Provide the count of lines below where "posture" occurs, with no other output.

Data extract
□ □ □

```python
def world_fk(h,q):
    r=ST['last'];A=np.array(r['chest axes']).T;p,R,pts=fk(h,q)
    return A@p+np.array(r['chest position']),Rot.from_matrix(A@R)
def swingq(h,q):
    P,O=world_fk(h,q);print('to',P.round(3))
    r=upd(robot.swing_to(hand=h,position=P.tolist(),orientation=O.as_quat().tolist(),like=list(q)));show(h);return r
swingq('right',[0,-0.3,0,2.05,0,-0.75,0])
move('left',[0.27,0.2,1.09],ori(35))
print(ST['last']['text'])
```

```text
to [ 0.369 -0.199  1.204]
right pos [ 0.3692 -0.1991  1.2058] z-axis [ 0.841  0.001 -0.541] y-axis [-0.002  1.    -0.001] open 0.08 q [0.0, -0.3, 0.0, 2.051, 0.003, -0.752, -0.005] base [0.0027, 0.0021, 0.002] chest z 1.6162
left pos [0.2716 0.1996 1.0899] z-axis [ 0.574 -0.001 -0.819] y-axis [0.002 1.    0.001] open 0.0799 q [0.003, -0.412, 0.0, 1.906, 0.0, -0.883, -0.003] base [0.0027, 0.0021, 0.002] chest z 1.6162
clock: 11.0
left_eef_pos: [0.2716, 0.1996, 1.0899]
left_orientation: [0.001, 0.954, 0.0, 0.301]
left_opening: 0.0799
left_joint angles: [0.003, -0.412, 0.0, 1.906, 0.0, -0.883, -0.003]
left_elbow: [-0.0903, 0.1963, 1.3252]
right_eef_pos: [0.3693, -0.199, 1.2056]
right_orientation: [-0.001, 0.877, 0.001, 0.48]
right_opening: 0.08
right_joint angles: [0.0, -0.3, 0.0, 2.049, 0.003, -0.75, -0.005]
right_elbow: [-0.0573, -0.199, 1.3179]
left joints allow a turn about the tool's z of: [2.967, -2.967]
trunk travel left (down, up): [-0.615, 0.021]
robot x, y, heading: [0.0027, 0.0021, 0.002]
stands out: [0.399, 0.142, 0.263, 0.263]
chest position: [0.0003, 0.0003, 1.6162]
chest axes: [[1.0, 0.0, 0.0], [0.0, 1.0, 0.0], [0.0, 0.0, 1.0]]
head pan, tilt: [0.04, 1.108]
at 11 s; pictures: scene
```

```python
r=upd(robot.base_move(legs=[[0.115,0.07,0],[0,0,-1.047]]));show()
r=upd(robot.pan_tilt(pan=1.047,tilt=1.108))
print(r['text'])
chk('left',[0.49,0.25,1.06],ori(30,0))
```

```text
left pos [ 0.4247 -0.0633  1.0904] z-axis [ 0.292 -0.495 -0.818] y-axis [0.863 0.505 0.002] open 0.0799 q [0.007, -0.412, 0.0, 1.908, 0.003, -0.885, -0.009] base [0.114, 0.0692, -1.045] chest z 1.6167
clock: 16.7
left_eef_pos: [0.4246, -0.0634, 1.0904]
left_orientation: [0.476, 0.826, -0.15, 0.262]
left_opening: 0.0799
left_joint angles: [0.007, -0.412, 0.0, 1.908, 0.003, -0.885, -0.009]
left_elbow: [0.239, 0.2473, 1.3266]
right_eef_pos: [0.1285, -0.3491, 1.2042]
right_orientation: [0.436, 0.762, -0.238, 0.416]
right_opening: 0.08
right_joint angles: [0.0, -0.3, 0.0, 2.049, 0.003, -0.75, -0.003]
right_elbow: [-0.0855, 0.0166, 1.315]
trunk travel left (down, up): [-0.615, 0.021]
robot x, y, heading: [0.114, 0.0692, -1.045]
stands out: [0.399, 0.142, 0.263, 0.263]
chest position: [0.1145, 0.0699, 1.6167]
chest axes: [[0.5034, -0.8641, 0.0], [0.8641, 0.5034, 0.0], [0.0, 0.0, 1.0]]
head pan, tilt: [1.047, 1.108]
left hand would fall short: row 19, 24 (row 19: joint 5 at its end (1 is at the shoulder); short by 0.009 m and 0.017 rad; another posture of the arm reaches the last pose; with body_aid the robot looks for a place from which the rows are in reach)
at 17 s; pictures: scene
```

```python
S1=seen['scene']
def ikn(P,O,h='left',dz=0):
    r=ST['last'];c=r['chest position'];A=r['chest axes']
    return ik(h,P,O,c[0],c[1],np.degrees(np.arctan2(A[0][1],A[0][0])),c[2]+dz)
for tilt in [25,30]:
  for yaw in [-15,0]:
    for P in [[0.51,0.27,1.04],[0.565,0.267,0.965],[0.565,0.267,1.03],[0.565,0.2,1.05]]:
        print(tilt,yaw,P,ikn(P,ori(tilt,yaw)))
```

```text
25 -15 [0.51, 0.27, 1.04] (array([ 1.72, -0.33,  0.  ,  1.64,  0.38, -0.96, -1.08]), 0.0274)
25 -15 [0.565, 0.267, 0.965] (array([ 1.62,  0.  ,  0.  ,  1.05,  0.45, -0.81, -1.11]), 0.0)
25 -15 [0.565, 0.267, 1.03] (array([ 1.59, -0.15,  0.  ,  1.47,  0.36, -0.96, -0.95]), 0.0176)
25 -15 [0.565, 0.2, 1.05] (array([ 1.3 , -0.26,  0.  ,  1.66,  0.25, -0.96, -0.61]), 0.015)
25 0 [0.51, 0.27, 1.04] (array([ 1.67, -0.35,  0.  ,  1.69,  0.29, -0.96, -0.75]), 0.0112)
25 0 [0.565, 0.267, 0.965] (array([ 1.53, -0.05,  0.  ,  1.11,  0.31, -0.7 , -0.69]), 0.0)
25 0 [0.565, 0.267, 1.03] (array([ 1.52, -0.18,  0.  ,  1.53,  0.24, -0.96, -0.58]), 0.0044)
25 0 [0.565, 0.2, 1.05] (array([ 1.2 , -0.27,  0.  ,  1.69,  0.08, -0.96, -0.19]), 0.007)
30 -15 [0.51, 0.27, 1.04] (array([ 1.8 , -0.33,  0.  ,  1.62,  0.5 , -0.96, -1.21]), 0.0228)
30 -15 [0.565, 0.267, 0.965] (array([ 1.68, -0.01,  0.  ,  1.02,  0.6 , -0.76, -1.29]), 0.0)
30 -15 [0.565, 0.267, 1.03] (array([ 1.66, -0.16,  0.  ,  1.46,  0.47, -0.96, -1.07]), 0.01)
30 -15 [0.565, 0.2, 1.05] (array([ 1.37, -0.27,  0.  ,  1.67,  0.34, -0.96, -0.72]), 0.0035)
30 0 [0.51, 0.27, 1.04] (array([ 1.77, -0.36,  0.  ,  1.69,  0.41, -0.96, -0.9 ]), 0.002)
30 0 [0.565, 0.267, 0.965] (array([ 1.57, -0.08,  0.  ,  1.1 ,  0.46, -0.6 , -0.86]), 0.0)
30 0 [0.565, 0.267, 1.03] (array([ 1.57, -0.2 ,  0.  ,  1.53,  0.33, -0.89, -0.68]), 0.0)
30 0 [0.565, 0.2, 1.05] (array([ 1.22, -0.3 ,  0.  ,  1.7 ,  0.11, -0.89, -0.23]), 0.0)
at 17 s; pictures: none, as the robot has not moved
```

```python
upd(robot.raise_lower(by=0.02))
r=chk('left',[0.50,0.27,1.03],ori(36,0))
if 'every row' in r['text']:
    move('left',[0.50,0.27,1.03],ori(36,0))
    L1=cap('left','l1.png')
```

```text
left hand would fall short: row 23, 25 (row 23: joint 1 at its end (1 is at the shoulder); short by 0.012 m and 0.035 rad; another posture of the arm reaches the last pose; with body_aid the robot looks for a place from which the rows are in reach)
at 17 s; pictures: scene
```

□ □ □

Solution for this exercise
2